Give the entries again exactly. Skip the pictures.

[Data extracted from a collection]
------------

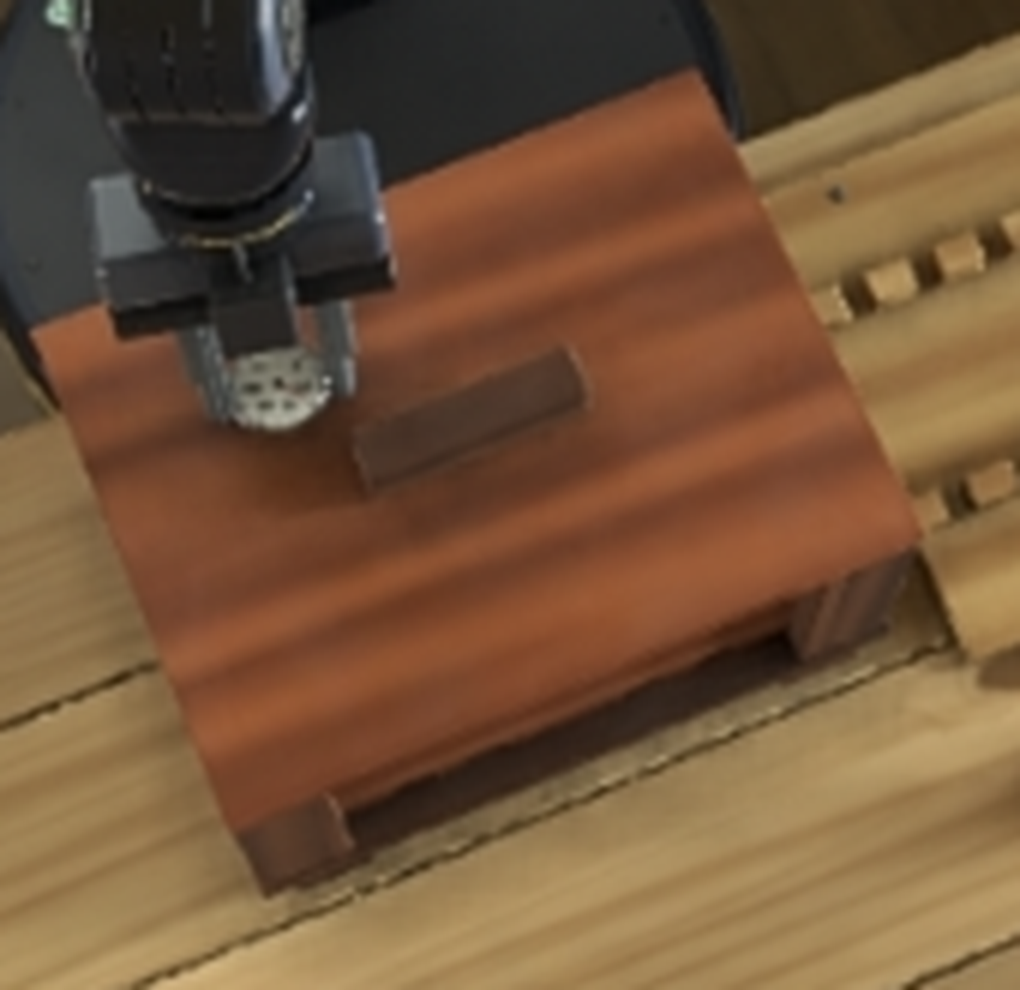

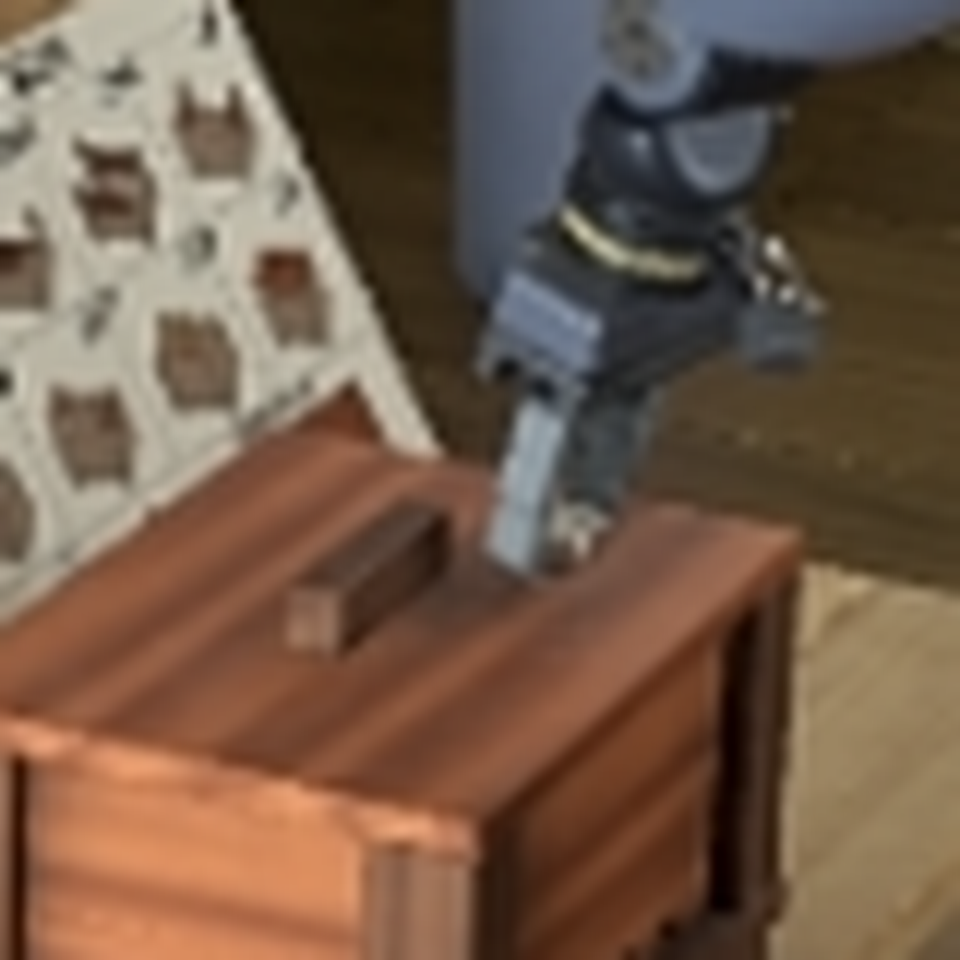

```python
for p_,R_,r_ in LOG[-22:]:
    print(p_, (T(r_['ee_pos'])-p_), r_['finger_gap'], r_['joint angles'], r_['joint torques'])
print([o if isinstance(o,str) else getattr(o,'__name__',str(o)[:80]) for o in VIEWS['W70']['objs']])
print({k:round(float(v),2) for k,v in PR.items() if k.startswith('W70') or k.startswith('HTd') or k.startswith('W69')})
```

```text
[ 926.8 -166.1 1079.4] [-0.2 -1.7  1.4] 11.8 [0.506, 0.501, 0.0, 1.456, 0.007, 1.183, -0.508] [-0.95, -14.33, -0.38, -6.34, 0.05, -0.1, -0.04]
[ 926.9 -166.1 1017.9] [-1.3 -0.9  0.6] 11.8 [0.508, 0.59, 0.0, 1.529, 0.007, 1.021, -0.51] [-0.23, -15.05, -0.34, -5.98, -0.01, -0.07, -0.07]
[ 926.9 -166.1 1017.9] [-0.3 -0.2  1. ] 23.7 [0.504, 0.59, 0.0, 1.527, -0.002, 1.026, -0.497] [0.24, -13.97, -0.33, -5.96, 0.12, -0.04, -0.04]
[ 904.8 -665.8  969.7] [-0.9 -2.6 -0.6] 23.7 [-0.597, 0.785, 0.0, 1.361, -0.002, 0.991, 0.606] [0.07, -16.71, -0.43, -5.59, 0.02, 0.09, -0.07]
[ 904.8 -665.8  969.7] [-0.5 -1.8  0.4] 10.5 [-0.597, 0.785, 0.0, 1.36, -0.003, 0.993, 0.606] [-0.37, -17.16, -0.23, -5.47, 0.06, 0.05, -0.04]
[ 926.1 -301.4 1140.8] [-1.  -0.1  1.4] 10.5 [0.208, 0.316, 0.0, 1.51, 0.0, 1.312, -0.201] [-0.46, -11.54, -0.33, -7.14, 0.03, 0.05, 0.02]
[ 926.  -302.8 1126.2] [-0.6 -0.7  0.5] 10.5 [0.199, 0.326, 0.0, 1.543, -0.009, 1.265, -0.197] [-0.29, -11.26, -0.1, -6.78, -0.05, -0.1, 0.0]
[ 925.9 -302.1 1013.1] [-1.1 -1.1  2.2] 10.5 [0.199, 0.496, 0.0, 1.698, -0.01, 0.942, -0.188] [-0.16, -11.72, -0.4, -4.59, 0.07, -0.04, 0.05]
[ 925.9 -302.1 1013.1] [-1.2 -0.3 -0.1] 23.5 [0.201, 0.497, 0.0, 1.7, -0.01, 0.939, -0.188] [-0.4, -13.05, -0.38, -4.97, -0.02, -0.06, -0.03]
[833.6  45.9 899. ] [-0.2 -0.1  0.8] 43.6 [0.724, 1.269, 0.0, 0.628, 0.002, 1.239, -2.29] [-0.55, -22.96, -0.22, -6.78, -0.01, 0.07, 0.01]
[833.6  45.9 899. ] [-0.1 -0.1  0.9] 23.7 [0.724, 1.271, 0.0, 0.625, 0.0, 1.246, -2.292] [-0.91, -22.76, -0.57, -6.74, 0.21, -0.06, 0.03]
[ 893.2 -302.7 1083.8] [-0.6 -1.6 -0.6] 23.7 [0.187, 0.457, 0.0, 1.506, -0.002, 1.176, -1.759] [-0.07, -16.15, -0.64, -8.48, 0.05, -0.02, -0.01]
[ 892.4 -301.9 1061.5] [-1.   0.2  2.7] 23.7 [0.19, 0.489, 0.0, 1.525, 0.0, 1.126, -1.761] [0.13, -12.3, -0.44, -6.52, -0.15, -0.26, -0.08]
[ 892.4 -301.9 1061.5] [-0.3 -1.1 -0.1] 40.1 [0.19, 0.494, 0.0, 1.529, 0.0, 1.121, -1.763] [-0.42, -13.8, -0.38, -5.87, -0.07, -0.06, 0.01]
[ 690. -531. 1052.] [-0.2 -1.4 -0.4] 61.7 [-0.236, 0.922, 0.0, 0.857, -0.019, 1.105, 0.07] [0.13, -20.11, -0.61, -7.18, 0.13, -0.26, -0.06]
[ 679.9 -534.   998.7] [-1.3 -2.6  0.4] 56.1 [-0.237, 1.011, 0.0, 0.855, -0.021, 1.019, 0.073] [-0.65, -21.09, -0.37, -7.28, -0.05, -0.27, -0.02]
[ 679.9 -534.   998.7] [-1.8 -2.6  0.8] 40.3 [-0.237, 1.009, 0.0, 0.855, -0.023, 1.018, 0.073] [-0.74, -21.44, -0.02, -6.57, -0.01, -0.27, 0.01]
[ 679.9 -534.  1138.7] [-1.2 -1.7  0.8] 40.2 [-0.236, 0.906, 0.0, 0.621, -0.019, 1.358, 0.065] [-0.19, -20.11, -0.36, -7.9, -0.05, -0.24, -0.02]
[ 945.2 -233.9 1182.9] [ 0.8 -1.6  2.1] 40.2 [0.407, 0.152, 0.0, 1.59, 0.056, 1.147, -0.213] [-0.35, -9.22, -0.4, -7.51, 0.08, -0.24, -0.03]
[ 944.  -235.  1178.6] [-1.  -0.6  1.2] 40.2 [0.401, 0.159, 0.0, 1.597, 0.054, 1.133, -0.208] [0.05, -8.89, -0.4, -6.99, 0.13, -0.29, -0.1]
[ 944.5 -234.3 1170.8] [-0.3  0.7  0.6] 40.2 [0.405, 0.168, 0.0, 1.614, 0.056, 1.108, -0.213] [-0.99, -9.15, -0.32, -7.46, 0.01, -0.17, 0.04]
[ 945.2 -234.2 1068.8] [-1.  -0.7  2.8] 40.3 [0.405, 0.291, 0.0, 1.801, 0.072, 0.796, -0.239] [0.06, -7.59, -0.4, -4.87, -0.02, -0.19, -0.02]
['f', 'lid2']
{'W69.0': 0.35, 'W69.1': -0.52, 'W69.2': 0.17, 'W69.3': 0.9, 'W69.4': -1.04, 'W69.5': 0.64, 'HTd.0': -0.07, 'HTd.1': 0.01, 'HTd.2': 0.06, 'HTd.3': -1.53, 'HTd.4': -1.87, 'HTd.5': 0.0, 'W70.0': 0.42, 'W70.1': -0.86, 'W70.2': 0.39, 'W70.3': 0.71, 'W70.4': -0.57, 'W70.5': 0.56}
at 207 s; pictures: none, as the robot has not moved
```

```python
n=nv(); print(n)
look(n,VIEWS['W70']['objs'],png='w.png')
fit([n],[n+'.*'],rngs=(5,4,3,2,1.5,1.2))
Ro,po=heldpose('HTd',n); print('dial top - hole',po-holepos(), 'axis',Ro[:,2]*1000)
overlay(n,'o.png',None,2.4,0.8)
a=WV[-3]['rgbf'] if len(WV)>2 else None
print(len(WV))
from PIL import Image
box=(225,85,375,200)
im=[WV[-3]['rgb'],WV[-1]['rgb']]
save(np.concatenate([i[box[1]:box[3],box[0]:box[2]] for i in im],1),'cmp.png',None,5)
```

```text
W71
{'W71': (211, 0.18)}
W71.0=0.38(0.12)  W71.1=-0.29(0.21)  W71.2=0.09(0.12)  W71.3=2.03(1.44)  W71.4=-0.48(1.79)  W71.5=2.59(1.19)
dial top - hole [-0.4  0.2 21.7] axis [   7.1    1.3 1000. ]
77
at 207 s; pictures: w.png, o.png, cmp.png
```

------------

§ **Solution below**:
```python
for p_,R_,r_ in LOG[-22:]:
    print(p_, (T(r_['ee_pos'])-p_), r_['finger_gap'], r_['joint angles'], r_['joint torques'])
print([o if isinstance(o,str) else getattr(o,'__name__',str(o)[:80]) for o in VIEWS['W70']['objs']])
print({k:round(float(v),2) for k,v in PR.items() if k.startswith('W70') or k.startswith('HTd') or k.startswith('W69')})
```

```text
[ 926.8 -166.1 1079.4] [-0.2 -1.7  1.4] 11.8 [0.506, 0.501, 0.0, 1.456, 0.007, 1.183, -0.508] [-0.95, -14.33, -0.38, -6.34, 0.05, -0.1, -0.04]
[ 926.9 -166.1 1017.9] [-1.3 -0.9  0.6] 11.8 [0.508, 0.59, 0.0, 1.529, 0.007, 1.021, -0.51] [-0.23, -15.05, -0.34, -5.98, -0.01, -0.07, -0.07]
[ 926.9 -166.1 1017.9] [-0.3 -0.2  1. ] 23.7 [0.504, 0.59, 0.0, 1.527, -0.002, 1.026, -0.497] [0.24, -13.97, -0.33, -5.96, 0.12, -0.04, -0.04]
[ 904.8 -665.8  969.7] [-0.9 -2.6 -0.6] 23.7 [-0.597, 0.785, 0.0, 1.361, -0.002, 0.991, 0.606] [0.07, -16.71, -0.43, -5.59, 0.02, 0.09, -0.07]
[ 904.8 -665.8  969.7] [-0.5 -1.8  0.4] 10.5 [-0.597, 0.785, 0.0, 1.36, -0.003, 0.993, 0.606] [-0.37, -17.16, -0.23, -5.47, 0.06, 0.05, -0.04]
[ 926.1 -301.4 1140.8] [-1.  -0.1  1.4] 10.5 [0.208, 0.316, 0.0, 1.51, 0.0, 1.312, -0.201] [-0.46, -11.54, -0.33, -7.14, 0.03, 0.05, 0.02]
[ 926.  -302.8 1126.2] [-0.6 -0.7  0.5] 10.5 [0.199, 0.326, 0.0, 1.543, -0.009, 1.265, -0.197] [-0.29, -11.26, -0.1, -6.78, -0.05, -0.1, 0.0]
[ 925.9 -302.1 1013.1] [-1.1 -1.1  2.2] 10.5 [0.199, 0.496, 0.0, 1.698, -0.01, 0.942, -0.188] [-0.16, -11.72, -0.4, -4.59, 0.07, -0.04, 0.05]
[ 925.9 -302.1 1013.1] [-1.2 -0.3 -0.1] 23.5 [0.201, 0.497, 0.0, 1.7, -0.01, 0.939, -0.188] [-0.4, -13.05, -0.38, -4.97, -0.02, -0.06, -0.03]
[833.6  45.9 899. ] [-0.2 -0.1  0.8] 43.6 [0.724, 1.269, 0.0, 0.628, 0.002, 1.239, -2.29] [-0.55, -22.96, -0.22, -6.78, -0.01, 0.07, 0.01]
[833.6  45.9 899. ] [-0.1 -0.1  0.9] 23.7 [0.724, 1.271, 0.0, 0.625, 0.0, 1.246, -2.292] [-0.91, -22.76, -0.57, -6.74, 0.21, -0.06, 0.03]
[ 893.2 -302.7 1083.8] [-0.6 -1.6 -0.6] 23.7 [0.187, 0.457, 0.0, 1.506, -0.002, 1.176, -1.759] [-0.07, -16.15, -0.64, -8.48, 0.05, -0.02, -0.01]
[ 892.4 -301.9 1061.5] [-1.   0.2  2.7] 23.7 [0.19, 0.489, 0.0, 1.525, 0.0, 1.126, -1.761] [0.13, -12.3, -0.44, -6.52, -0.15, -0.26, -0.08]
[ 892.4 -301.9 1061.5] [-0.3 -1.1 -0.1] 40.1 [0.19, 0.494, 0.0, 1.529, 0.0, 1.121, -1.763] [-0.42, -13.8, -0.38, -5.87, -0.07, -0.06, 0.01]
[ 690. -531. 1052.] [-0.2 -1.4 -0.4] 61.7 [-0.236, 0.922, 0.0, 0.857, -0.019, 1.105, 0.07] [0.13, -20.11, -0.61, -7.18, 0.13, -0.26, -0.06]
[ 679.9 -534.   998.7] [-1.3 -2.6  0.4] 56.1 [-0.237, 1.011, 0.0, 0.855, -0.021, 1.019, 0.073] [-0.65, -21.09, -0.37, -7.28, -0.05, -0.27, -0.02]
[ 679.9 -534.   998.7] [-1.8 -2.6  0.8] 40.3 [-0.237, 1.009, 0.0, 0.855, -0.023, 1.018, 0.073] [-0.74, -21.44, -0.02, -6.57, -0.01, -0.27, 0.01]
[ 679.9 -534.  1138.7] [-1.2 -1.7  0.8] 40.2 [-0.236, 0.906, 0.0, 0.621, -0.019, 1.358, 0.065] [-0.19, -20.11, -0.36, -7.9, -0.05, -0.24, -0.02]
[ 945.2 -233.9 1182.9] [ 0.8 -1.6  2.1] 40.2 [0.407, 0.152, 0.0, 1.59, 0.056, 1.147, -0.213] [-0.35, -9.22, -0.4, -7.51, 0.08, -0.24, -0.03]
[ 944.  -235.  1178.6] [-1.  -0.6  1.2] 40.2 [0.401, 0.159, 0.0, 1.597, 0.054, 1.133, -0.208] [0.05, -8.89, -0.4, -6.99, 0.13, -0.29, -0.1]
[ 944.5 -234.3 1170.8] [-0.3  0.7  0.6] 40.2 [0.405, 0.168, 0.0, 1.614, 0.056, 1.108, -0.213] [-0.99, -9.15, -0.32, -7.46, 0.01, -0.17, 0.04]
[ 945.2 -234.2 1068.8] [-1.  -0.7  2.8] 40.3 [0.405, 0.291, 0.0, 1.801, 0.072, 0.796, -0.239] [0.06, -7.59, -0.4, -4.87, -0.02, -0.19, -0.02]
['f', 'lid2']
{'W69.0': 0.35, 'W69.1': -0.52, 'W69.2': 0.17, 'W69.3': 0.9, 'W69.4': -1.04, 'W69.5': 0.64, 'HTd.0': -0.07, 'HTd.1': 0.01, 'HTd.2': 0.06, 'HTd.3': -1.53, 'HTd.4': -1.87, 'HTd.5': 0.0, 'W70.0': 0.42, 'W70.1': -0.86, 'W70.2': 0.39, 'W70.3': 0.71, 'W70.4': -0.57, 'W70.5': 0.56}
at 207 s; pictures: none, as the robot has not moved
```

```python
n=nv(); print(n)
look(n,VIEWS['W70']['objs'],png='w.png')
fit([n],[n+'.*'],rngs=(5,4,3,2,1.5,1.2))
Ro,po=heldpose('HTd',n); print('dial top - hole',po-holepos(), 'axis',Ro[:,2]*1000)
overlay(n,'o.png',None,2.4,0.8)
a=WV[-3]['rgbf'] if len(WV)>2 else None
print(len(WV))
from PIL import Image
box=(225,85,375,200)
im=[WV[-3]['rgb'],WV[-1]['rgb']]
save(np.concatenate([i[box[1]:box[3],box[0]:box[2]] for i in im],1),'cmp.png',None,5)
```

```text
W71
{'W71': (211, 0.18)}
W71.0=0.38(0.12)  W71.1=-0.29(0.21)  W71.2=0.09(0.12)  W71.3=2.03(1.44)  W71.4=-0.48(1.79)  W71.5=2.59(1.19)
dial top - hole [-0.4  0.2 21.7] axis [   7.1    1.3 1000. ]
77
at 207 s; pictures: w.png, o.png, cmp.png
```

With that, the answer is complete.